The sponsor is flexible on the mobile app modality (web app / native).  Project documentation will need to emphasize steps for building and extending the application.  The Remynda device will be controlled by Arduino and programmed via the Arduino IDE using C++.  The team will be able to choose an appropriate database technology (with an interest in keeping costs down).

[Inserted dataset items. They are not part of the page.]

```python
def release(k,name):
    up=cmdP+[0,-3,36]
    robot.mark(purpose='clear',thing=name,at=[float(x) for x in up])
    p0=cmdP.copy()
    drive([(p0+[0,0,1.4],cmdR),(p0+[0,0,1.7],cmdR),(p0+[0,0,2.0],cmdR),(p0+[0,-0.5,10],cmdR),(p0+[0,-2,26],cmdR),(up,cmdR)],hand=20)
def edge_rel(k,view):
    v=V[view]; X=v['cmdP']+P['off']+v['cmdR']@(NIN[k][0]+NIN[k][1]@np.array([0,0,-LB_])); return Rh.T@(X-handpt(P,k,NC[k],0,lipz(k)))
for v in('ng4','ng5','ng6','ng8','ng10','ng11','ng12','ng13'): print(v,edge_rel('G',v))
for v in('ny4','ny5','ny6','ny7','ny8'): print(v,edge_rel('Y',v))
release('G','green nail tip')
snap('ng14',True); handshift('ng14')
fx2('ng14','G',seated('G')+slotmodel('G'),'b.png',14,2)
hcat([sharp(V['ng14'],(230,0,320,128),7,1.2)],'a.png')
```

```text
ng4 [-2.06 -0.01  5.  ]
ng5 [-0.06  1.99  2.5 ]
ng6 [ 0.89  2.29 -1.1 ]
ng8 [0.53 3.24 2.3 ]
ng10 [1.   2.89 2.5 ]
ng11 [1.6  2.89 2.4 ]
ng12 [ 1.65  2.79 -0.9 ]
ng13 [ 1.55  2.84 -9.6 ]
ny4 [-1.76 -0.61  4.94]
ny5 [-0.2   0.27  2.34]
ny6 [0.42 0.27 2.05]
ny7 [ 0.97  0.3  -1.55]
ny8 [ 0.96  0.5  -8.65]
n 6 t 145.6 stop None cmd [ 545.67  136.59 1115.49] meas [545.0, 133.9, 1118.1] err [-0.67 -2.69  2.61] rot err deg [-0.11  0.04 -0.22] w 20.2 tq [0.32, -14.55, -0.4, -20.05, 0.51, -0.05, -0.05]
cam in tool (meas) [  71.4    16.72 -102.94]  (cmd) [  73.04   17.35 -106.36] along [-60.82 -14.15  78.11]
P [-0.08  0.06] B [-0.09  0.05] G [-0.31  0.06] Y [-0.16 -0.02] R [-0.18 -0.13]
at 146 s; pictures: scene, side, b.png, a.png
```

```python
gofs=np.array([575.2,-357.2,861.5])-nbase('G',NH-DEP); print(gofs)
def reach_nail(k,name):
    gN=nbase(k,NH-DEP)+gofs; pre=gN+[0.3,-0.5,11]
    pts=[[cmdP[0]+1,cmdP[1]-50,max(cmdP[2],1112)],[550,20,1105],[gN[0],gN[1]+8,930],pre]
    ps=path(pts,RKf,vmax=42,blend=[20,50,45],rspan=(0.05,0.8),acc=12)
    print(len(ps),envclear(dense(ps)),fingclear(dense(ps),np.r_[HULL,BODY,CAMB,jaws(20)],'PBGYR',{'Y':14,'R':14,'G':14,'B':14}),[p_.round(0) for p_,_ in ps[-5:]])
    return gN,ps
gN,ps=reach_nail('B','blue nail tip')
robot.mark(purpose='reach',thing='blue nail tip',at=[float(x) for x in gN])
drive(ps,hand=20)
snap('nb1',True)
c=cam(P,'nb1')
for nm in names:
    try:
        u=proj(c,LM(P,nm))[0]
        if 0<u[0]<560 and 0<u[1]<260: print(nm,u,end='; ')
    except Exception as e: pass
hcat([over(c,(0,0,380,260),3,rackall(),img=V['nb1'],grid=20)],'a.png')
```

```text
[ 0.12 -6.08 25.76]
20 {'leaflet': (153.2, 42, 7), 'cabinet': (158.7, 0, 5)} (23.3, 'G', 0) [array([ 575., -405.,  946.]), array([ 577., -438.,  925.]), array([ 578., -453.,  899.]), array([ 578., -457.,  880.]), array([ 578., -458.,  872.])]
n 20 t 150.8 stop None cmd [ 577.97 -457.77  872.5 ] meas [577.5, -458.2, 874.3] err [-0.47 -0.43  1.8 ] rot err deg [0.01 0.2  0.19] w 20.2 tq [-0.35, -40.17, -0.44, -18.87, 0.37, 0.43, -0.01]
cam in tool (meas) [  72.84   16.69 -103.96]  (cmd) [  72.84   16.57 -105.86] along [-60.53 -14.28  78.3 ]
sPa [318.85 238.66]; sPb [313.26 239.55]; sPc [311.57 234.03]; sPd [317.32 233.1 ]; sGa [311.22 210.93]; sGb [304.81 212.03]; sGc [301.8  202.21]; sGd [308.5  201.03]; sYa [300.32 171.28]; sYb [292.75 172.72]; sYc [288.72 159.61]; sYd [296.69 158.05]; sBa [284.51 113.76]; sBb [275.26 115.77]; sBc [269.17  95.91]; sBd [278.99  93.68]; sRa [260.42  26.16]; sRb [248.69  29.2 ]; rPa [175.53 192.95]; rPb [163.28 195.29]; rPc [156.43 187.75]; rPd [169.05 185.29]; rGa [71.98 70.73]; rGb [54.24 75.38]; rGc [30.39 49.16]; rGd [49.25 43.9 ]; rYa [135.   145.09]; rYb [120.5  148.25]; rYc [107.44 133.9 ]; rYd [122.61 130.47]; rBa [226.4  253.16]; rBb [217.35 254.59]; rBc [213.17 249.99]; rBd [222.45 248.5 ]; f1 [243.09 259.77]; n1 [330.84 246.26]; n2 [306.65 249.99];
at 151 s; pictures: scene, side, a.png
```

Each team member will be asked to sign an NCSU student participation agreement at the start of the project.

Target Audience

The team should consider the following stakeholders:

  • Skincare users age 20-60
  • Skincare consultants
  • Cosmetics marketers

Benefits to Students

  • Work at the leading edge of convergence of digital and physical marketing
  • Build experience with real-world IOT hardware
  • Help establish new standards and protocols for the exciting new field of IOT
  • Receive positive exposure to 2 potential employers.

Benefits to Sponsor

  • Leverage the unique creative capabilities of the full NCSU team
  • Solve a challenging set of real world problems that are critical to our business

Major Challenges

  • Cross-platform app functionality
  • Robust and attractive app design

There is a video demo of prototype hardware at: 

Students will be required to sign over IP to sponsor when team is formed.